Note: The Master = GIGurdjieff

(from my ‘The Recovery of Wonder’ 2013)

© 2013, Colin Blundell  (Colin Blundell, All and Everything)


blue

and not to eternity the predefined will happen accidently
but to a cry
unheard and clear and the sermon that will BE
to shelter the torn off grains in the summer
the sunspots priest in the reflections
of the water
in blue

© 2018, bogpan Bozhidar Pangelov – (bogpan – блог за авторска поезия)


Corpse Watcher

He tells me he watches corpses
and looks forward to mine.

Its the stillness, and sometimes
If you’re lucky the movement.

Only chemical but shocks.
I like the shocks.

© 2018, Paul Brookes  (The Wombwell Rainbow, Inspiration, History, Imagination)

Sunblaze

Sunblaze drinks thee pint as it were after doing thee a favour, stop thee brain box from wondering

an thy art beholden to it for doing so. Then mizzle sets on tummeling down, drizzles like it were making gourmet dish of the day with attractive swirls.

And ice cold thinks you owes it a living, serrates your bones like a decent knife sharp butcher

Who knows which cut hurts most and where to prolong the wound so it slowly bleeds out a sunset.

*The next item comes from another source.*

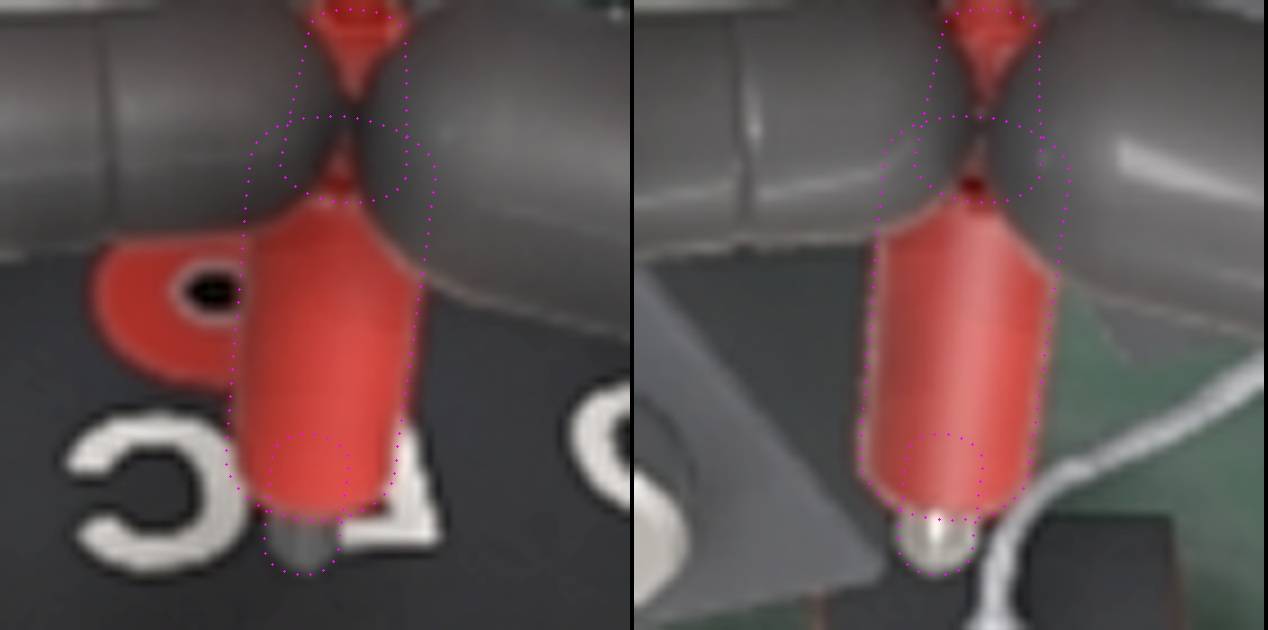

© 2018, Paul Brookes  (The Wombwell Rainbow, Inspiration, History, Imagination)

Suddenly The

Sky opened and closed
Earth darkened and glowered.
Ocean frittered and wittered.
Air garnered and hoary.

Child across the earth.
Teenagers stretch clouds.
Adults narrow seascape.
Aged pinpoint gust.

Travellers are still.
Homely explore vastness.
Refugees carry home.
Ghosts are solid once more.

© 2018, Paul Brookes  (The Wombwell Rainbow, Inspiration, History, Imagination)

The Book

When born he opened
The Book Of Everything
that had all the questions.

It was too much so he skimmed
chapters that didn’t seem relevant
until much much later in the book.

Later in life he closed
The book of nothing
That had all the answers

because it was too much effort,
to find his glasses put somewhere safe.

© 2018, Paul Brookes  (The Wombwell Rainbow, Inspiration, History, Imagination)


#Lost My Blues #

Blues ,my measly blues pursued me
Emerging from the bottom of that grave gorge
Surging from the waves of that deep ocean
Sprouting from the storm of that black forest
Blues ,those insistent blues
never waved to me a song ,a farewell song
And followed me unto rocky mountains and flowing rivulets
Chased me to red plateaus
and dusty desserts
Halted I -where golden beams reflected from a broken mirror
Where a phoenix arose from its ashes
Where pearly rains oozed from a misty cloud
And where a scarlet dandelion peeped from a rocky chest
And by my astonishment
I lost my blues ……….
Footsteps of my measly blues —-

© 2018, Kakali Das Ghosh


Silver Threads of Nature

I will leave you the peace in my soul
that will find you in the love of my heart

for I will leave you the memories shared
whether joyous dancing on the stage of life
or sadness fading in the shadows of day

for life has woven me a colorful garment
with silver threads of nature’s wisdom

that has hollowed out a place for you
where warm you will be in the sun’s embrace
followed by the path of a starlit moon

within which voices will sing in stardust
to lull you to sleep at the end of each day

where always you will wake to bird song
within which you will hear my voice true
giving you the peace within my soul
surrounded by the love within my heart

© 2018, Renee Espriu  (Renee Just Turtle Flight and Inspiration, Imagination & Creativity with Wings, Haibun, AR, Haiku & Haiga)


Rites of passage

To you,earth,I leave my ashes.

To you,sky,my unfinished dreams.

To you, ocean, blown kisses.

And to you, wide world,
the very best of me
warm and alive.

Two daughters, one son,
already entrusted
when I birthed them years

ago into your light,
heard their first startled cries
on a March morning,

an August night, in May’s
early hours; watched
the midwife lift each

perfect body still plaited
to mine, gift-wrapped
and glistening with my blood.

© 2018, Sheila Jacob


. we too shall die .

we have a memory or two. the world goes dark, we teach and learn, wait for light to appear

it is the way of things, while there are birds. while you read, you will not understand all words, that is the way of things.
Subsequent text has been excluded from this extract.